I really don't see this as an issue for SVG specifically. As Jason says,
SVG (and the SVG Accessibility API Mapping spec) should solve this problem.
Ideally, you would not be using aria-labelledby in this case, you would be
using the native labelling mechanism as defined in SVG and SVG-AAM. Adding
aria-labelledby pointing to a <title> is currently an unfortunate hack
required to deal with browsers who do not support <title> natively.
Yes, it's unfortunate that this fallback hack can't "polyfill" the new SVG
multilingual title-switch functionality, but the multilingual title switch
was designed to have a simple SVG 1.1 fallback anyway: use the first
<title> element.

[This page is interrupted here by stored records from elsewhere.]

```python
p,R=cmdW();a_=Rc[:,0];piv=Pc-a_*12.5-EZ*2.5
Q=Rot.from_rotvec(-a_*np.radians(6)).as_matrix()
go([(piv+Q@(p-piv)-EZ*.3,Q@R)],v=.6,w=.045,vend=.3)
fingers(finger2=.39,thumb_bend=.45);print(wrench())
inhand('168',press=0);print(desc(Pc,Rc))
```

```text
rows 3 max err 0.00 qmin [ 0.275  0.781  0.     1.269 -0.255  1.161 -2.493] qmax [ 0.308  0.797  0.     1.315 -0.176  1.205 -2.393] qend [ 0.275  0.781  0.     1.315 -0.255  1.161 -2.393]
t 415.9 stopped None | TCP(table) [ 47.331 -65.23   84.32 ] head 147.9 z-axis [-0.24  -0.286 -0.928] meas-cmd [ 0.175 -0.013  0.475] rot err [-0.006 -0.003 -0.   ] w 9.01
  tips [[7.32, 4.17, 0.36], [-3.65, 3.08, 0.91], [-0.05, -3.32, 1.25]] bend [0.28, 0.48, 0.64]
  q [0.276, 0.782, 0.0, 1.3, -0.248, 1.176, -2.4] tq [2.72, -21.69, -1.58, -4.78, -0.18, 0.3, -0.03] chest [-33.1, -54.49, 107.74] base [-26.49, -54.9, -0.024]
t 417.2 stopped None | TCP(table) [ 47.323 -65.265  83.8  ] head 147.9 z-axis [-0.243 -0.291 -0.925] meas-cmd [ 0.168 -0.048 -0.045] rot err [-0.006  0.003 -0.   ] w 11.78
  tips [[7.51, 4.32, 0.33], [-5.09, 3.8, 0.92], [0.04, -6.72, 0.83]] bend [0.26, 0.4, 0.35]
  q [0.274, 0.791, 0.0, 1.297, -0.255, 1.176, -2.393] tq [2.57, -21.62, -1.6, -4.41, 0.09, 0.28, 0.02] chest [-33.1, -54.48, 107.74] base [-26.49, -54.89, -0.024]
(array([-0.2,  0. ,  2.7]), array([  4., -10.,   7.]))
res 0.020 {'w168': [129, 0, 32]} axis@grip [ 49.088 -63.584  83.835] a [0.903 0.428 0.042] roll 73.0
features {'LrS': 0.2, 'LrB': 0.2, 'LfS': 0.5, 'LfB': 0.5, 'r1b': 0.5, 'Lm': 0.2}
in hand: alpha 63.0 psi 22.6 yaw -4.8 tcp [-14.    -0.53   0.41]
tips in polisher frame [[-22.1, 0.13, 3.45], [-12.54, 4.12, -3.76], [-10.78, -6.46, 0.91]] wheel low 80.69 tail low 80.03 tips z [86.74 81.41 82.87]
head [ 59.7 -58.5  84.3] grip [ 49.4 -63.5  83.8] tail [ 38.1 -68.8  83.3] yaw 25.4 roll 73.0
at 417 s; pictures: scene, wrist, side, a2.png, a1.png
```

So if you are going to add the redundant aria-labelledby
attribute for fallback support, it should point to the first <title>. That
way, screen readers get the same text as visual users with tooltips on a
browser that doesn't support the new feature (currently all of them).
Hopefully, browsers will implement both the multi-lingual title/desc
behavior and proper SVG accessibility mappings together in the near future,
and this ceases to be an issue.
Now, a secondary question is whether ARIA should implement its own general
mechanism to provide multiple translations of alternative text. But that
would need to use a different mechanism than just a list of values in
aria-labelledby, which already has a valid meaning.